Certainly a small enough generator could be built to contain the explosive blast and be reusable (see TNE MHD powered lasers for the game application for one). But we're talking a one shot bomb/missile idea here. To make it powerful enough and a laser generator that isn't consumed by the blast is a waste of design. You'll pack a bigger punch by just creating an explosion, or an EMP burst to fry the electronics.

Now that makes some sense, and is perhaps what the original author was aiming for. A penetrator missile that once inside the hull detonates an EMP pulse to fry the electronics of the ship. A "laser" delivered by a missile and detonated inside the hull still makes no sense to me.

So, nuke dampers vs conventional bomb pumped EMP missiles are not going to have an effect, agreed. EMP effects external to the hull are not going to be effective (imo, consider the usual EMP a hull deals with, so routinely that it's not even mentioned) so for an EMP to be effective it has to get inside the hull. Our problem then becomes creating a penetrator capable of actually doing that. And delivering it's warhead intact. That's going to be tricky. A simple (perhaps) methodology might be to require the missile be armoured greater than the hull. Easy to do for unarmoured hulls, not so easy for higher TL heavies. So if your missile armour is greater than the armour of the hull you manage to punch through and deliver the warhead (whatever it is) into the target. EMP will score an electrical kill (computers and all electronics fried, ship essentially dead, crew alive and ship reasonably intact), conventional will score a section kill (one area of the ship within the bulkheads killed, all crew in the section killed, rest of ship intact), and nuclear will score a total kill, ship destroyed. I still say a nuke going off inside a ship will obliterate it.
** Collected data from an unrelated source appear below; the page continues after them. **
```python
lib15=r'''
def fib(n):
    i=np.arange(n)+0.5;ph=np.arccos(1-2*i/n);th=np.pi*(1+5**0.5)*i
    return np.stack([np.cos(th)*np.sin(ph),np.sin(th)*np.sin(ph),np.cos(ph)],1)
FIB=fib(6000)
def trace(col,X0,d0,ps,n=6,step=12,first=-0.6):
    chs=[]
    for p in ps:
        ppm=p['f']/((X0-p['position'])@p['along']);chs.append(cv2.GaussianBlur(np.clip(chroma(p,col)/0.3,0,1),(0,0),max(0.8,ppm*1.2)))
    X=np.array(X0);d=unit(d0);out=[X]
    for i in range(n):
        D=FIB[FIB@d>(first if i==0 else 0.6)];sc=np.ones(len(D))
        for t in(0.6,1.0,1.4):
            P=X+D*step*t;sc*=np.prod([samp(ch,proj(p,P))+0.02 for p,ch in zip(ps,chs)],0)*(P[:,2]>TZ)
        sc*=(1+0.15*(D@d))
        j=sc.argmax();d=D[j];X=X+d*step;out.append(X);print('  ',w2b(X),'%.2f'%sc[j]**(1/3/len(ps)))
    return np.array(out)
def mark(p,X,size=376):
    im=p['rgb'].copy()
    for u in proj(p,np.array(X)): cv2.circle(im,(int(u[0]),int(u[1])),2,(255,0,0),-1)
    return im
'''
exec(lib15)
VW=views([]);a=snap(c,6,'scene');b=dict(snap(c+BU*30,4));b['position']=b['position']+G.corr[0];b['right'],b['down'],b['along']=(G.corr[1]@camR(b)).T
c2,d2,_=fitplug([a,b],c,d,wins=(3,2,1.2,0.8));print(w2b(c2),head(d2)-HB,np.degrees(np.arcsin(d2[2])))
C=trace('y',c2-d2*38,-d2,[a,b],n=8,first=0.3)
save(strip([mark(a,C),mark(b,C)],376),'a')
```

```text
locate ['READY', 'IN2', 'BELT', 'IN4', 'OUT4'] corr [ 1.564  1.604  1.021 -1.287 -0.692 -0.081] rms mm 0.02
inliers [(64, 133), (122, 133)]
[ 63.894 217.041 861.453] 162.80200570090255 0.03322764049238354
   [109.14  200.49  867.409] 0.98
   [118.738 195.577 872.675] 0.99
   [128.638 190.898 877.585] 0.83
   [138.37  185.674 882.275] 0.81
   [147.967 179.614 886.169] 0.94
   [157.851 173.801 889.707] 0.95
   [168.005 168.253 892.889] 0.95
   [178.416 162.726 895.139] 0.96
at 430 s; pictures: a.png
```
Bulkheads are not going to mean squat, and armour is meant to keep stuff out and will much more easily yield from the inside. If anything a stronger hull will mean more complete destruction inside.
 
atpollard said:
DFW said:
There IS non-nuc bomb "pumping". It is called, Explosively Pumped Flux Compression Generators. http://www.abovetopsecret.com/forum/thread59555/pg1
This would be the the way lasers would be bomb pumped in the torps. That way Nuc dampers wouldn't deactivate them.

Interesting read.
The focus in the article was on generating EM pulses to fry non-hardened electronics (and central nervous systems? depending on the details). Would the technology still be applicable to thermal laser technology and vaporizing giant chunks of metal starships?

and thanks for sharing.

I think that the energy could be harnessed to power some of the newer lasers systems. http://en.wikipedia.org/wiki/Free-electron_laser#Military_uses

Would require some mods but, I think it could be done within a couple of decades.
 
far-trader said:
Now that makes some sense, and is perhaps what the original author was aiming for. A penetrator missile that once inside the hull detonates an EMP pulse to fry the electronics of the ship. A "laser" delivered by a missile and detonated inside the hull still makes no sense to me.

Yes, that makes more sense to me too.